Royal Star is several days behind Merrill in flowering, but it is now a third into bloom.

‘Merrill’ and the later flowering, pale yellow ‘Elizabeth’ tower over the garden, while ‘Royal Star’ (Magnolia stellata ‘Royal Star’, above) and the purple flowered ‘Jane’ (Magnolia x ‘Jane’, below) are shorter and more wide spreading. ‘Yellow Bird’ (Magnolia acuminata ‘Yellow Bird’) is another tall grower, but it is recently planted so it’s barely over head high. ‘Jane’ and ‘Yellow Bird’ are next to flower, perhaps by week’s end, and I expect that ‘Yellow Bird’ will be much yellower than the almost cream colored ‘Elizabeth’ (below).

Jane magnolia flowers a few weeks later than Royal Star and Dr. Merrill, with blooms less susceptible to late freezes.
Elizabeth magnolia

The towering white flowered Bigleaf magnolia (Magnolia macrophylla, below) flowers late in May, though it appears that the last of the low hanging branches has perished in deep shade, so unfortunately flowers will be seen only at a distance. But, the benefit of the higher branch canopy is that a serviceberry (Amelanchier canadensis) and several oakleaf hydrangeas (Hydrangea quercifolia) now have plenty of headroom for growth, with hellebores and summer snowflakes (Leucojum aestivum) carpeting the ground.

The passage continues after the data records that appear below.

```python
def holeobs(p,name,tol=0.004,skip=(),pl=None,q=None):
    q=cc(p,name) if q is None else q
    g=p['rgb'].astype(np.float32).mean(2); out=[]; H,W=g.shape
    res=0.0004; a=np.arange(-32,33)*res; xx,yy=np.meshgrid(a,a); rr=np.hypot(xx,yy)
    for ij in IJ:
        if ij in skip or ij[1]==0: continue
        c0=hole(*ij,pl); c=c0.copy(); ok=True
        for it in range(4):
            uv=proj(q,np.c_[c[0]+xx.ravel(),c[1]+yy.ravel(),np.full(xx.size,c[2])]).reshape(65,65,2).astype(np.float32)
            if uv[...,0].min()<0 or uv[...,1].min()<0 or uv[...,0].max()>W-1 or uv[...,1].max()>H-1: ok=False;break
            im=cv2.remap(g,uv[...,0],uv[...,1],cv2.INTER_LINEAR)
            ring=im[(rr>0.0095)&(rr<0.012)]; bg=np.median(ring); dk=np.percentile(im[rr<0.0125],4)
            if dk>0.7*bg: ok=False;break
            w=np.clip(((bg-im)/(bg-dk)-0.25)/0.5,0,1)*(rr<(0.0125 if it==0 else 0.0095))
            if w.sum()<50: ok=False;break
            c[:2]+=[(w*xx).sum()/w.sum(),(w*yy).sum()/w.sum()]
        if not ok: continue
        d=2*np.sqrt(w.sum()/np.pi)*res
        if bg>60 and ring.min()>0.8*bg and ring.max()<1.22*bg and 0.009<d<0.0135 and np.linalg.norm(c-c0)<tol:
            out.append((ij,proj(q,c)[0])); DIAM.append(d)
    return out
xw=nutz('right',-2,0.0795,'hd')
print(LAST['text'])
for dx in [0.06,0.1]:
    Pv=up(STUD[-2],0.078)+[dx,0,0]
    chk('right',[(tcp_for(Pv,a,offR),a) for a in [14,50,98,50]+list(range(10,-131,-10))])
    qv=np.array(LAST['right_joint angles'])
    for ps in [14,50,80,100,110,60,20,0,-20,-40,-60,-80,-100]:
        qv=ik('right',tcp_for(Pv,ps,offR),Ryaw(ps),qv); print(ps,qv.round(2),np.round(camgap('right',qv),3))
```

I am anxious to see if the evergreen banana shrub (Magnolia figo ‘Hagiwara Everblooming’) purchased in early winter will flower at such a small size, and while it is now potted and sitting on the patio beside the koi pond, I have a few ideas where it might be planted since it’s a smaller grower. With more space there are another dozen magnolias that I’d love to plant, but I don’t think my wife was serious when she suggested purchasing the neighbor’s property and bulldozing the house.

4 Comments Add yours

  1. Bonnie C. says:

    I love Star magnolias & have a magnificent one (pink-centered, but variety unknown) that I picked up at the Culpeper Lowe’s from their “TLC” corner for a mere $11 (original price twice or triple that) about 15 years ago. It’s now about two stories tall & has a wonderful fragrance. My only regret about it is that it so very frequently blooms way too early, thus the blooms end up browned & gone before we can enjoy it. This year we’re managing to enjoy half the blooms, as just the first wave got caught in the last recent freezing temps.

    1. Dave says:

      Royal Star and Merrill are flowering now, with buds cracking on Jane. Temperatures this weekend might get cold enough to damage opened flowers, but the other magnolias are likely to flower after the next blast of cold. This is a benefit of this garden being cold tempered.

  2. Bridget says:

    Always try and buy the house next door when it comes up for sale! An old real estate truism. Love the photos.. Such elegance.

  3. rubiescorner says:

    These flowers are absolutely, beautiful. I paint flowers as a hobby. It takes time to get the details. I believe they are so awesome.